THE TRIAL
THOMAS SKADE-RASMUSSEN STRØBECH versus GYLDENDAL PUBLISHERS & DAS BECKWERK/HELGE BILLE NIELSEN
The main character in a novel sues his author, brings him to court and accuses him for having stolen his life story.
Is this possible? Can this be for real?
If then the borders between reality and fiction has once and for good disappeared.
They have! Take a look at this:
The picture above is the front cover of the Beckwerk novel "Suverænen" ("The Souverain"). The book is a novel, no doubt about that. "ROMAN" it says on the cover. A work of fiction. And the person on the front cover is of course also a work of fiction, a product of the Beckwerk imagination. Inside the book, in the very text, this person is named Rasmussen. And this Rasmussen is himself based on the even more fictional character named Thomas Skade-Rasmussen Strøbech. A name so impossible that we were sure there would be no other person neither in the world of fiction, nor in the real world, bearing such an incredible and "fantastic" name.
But readers have a tendency to identify with the life, emotions and stories of novel characters. Oh, the reader thinks, he is just like me! And this also happened to an average Danish reader; a no longer that young man. He read the novel and looked at the front cover and said, "Oh, this is the story of me, the sad story of my life!" And as he by chance happened to be named "Thomas Skade-Rasmussen Strøbech", he turned the relation between reality and fiction upside down. In his bewilderedness he thought that the character in the novel identified himself with him, the reader. He got jealous on his double and closed the book and grabbed his phone and called a minor newspaper and told a journalist that HE was the real Thomas Skade-Rasmussen Strøbech, and that his name and his life and his story had been stolen. And while the journalist wrote, the reader called and hired a lawyer who then sued the author and the publisher for "theft of identity and biography".
This is of course absurd. As Beckwerk producer Morten Krogh recently stated in an interview with the Danish Magazine Højskolebladet:
"In principle it would have been more relevant if we had sued the man who claims to be the real Thomas Skade-Rasmussen Strøbech. After all he is the bad copy."
The case was first put on trial in the city court of Copenhagen, but as it is a unique case that might turn the relation between reality and fiction upside down for good, not only in Denmark, but worldwide, the case has been moved to High Court. And so:
8 + 9 SSEPTEMBER this year, 2010, the spectacular case Thomas Skade-Rasmussen Strøbech versus Das Beckwerk and Gyldendal Publishers should have taken place in Eastern High Court (Østre LAndsret) in Copenhagen. But just days before, the case has been postponed until later this fall.
The proceedings will be public and everybody is welcome to attend!
Follow THE TRIAL TIMELINE here:
September 2008:
Das Beckwerk and Gyldendal Publishers release the novel SUVERNÆNEN (the Sovereign) on the Danish market.

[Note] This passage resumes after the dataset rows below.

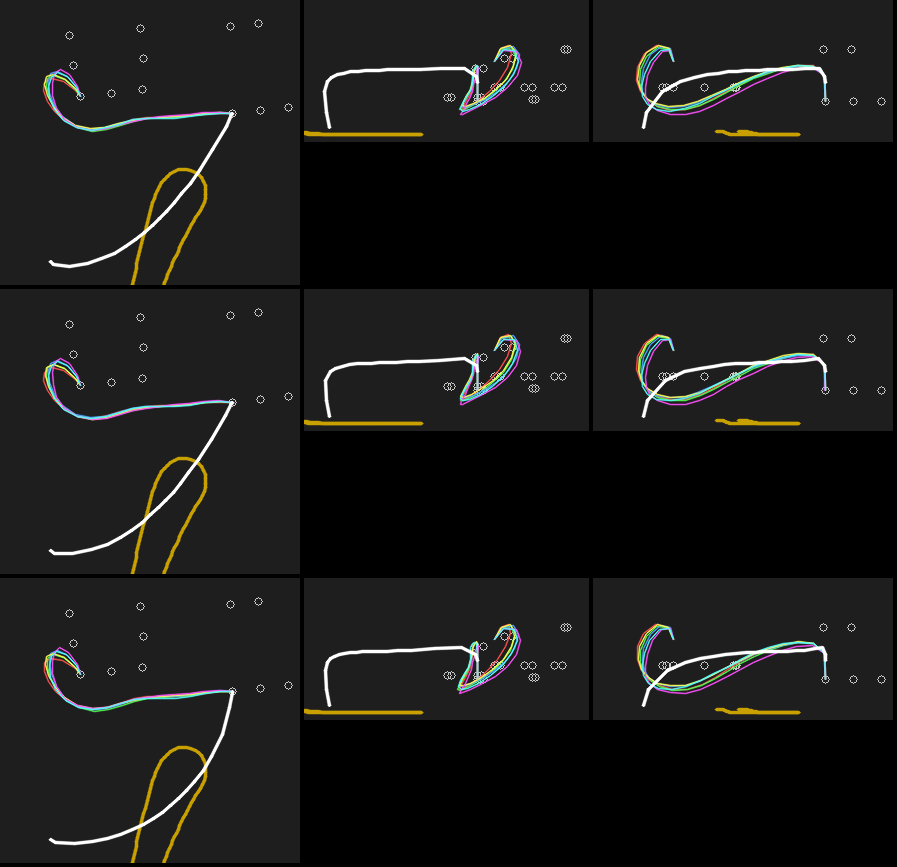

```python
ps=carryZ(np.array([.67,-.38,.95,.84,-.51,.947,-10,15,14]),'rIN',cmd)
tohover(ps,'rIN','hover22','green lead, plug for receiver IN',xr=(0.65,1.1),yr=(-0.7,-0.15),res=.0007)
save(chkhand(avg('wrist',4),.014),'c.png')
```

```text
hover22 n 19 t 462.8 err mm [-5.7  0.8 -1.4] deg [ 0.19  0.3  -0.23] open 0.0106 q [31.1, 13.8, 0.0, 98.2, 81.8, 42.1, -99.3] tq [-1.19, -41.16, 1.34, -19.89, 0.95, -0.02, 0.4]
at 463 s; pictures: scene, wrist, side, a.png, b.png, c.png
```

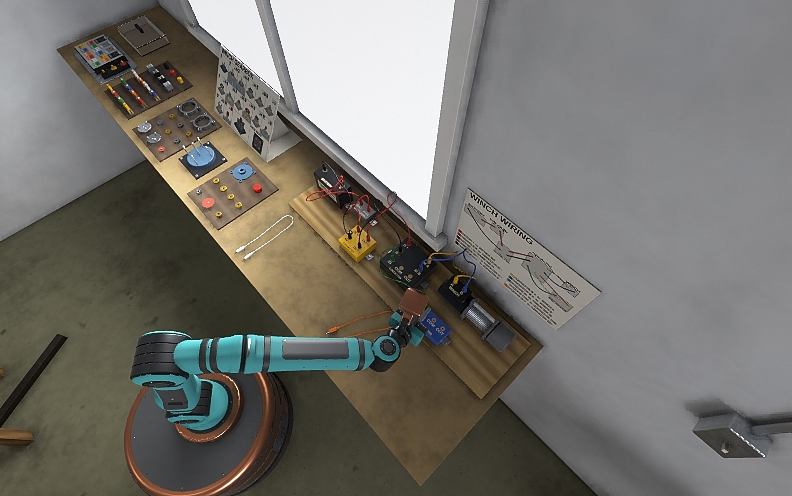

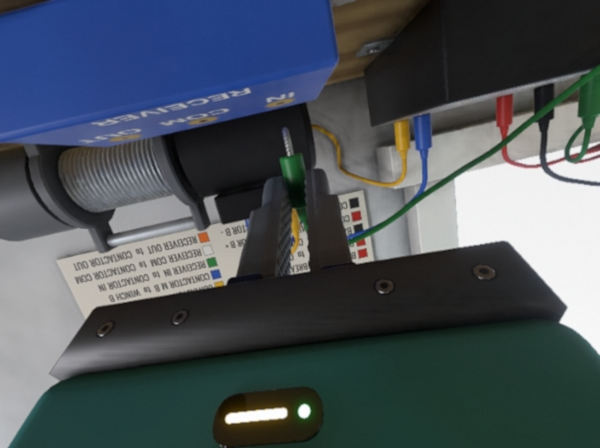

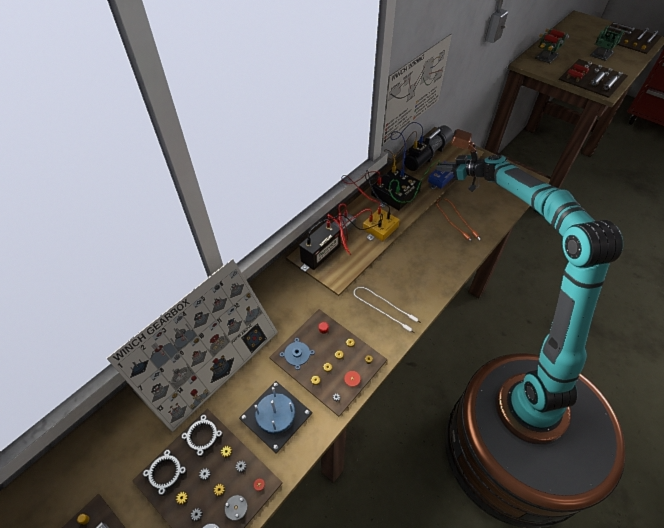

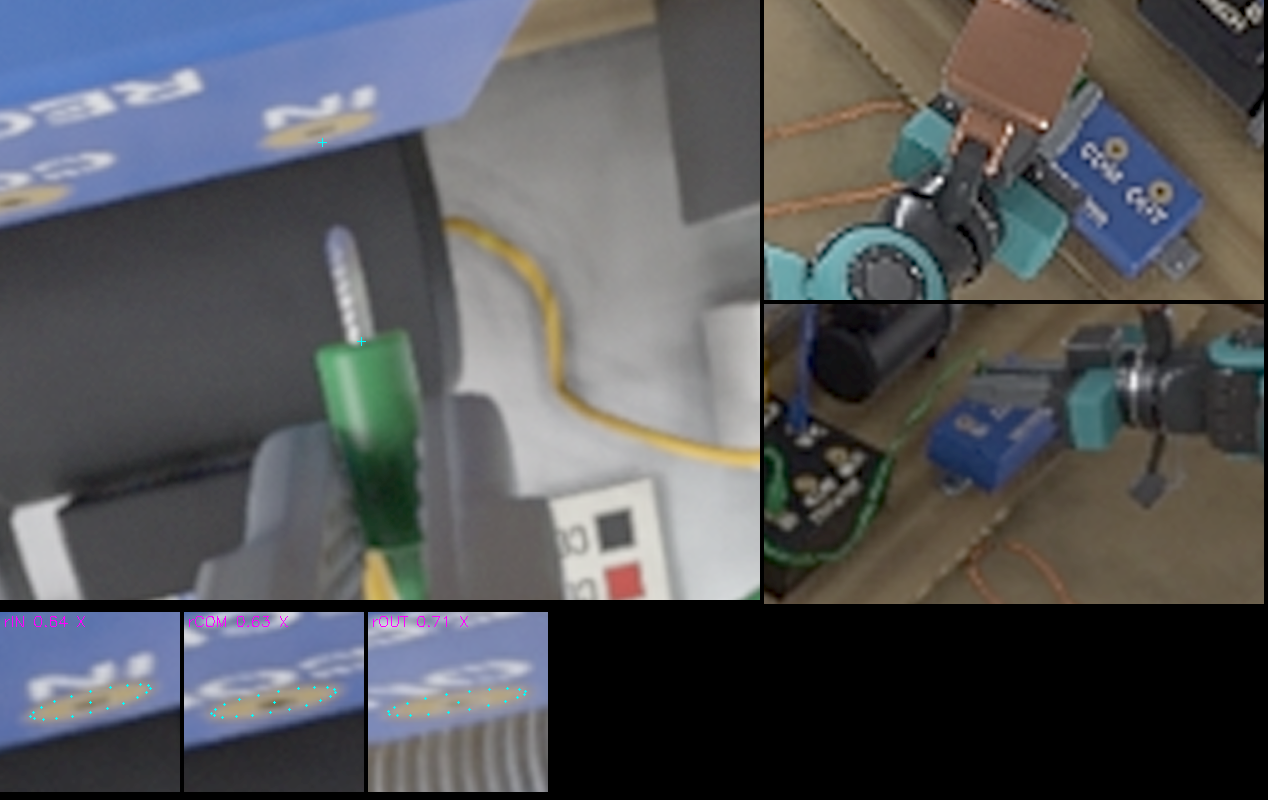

Few days later Information - a daily newspaper - asks their literary reporter to close the book and instead go out in reality to look for the main character Thomas Skade-Rasmussen Strøbech.
And against all odds and philosophical rules the reporter finds the fictive character, in reality, in Vieanna.
25. September 2008 Information brings the story about the search for the fictional in the real, and on top of it: even a real interview with the fictive man. In the interview Thomas Skade-Rasmussen Strøbech accuses his creator for have stolen
his private life story, and declares that he will bring his creator to court and have him sentenced.
The fictive character hires a real lawyer and:
27. January 2009 Attorney Christian Harlang - on behalf of his client Thomas Skade-Rasmussen Strøbech - sends a letter to Gyldendal Publishers and to the late Claus Beck-Nielsen (presuming that this deceased author should be the creator of the novel about his fictive client). In the letter the lawyer demand the publisher to withdraw the novel and both parts to pay an amount of (real!) money to the novel character. If this is not done within 10 days, the lawyer will take out a writ against author and publisher.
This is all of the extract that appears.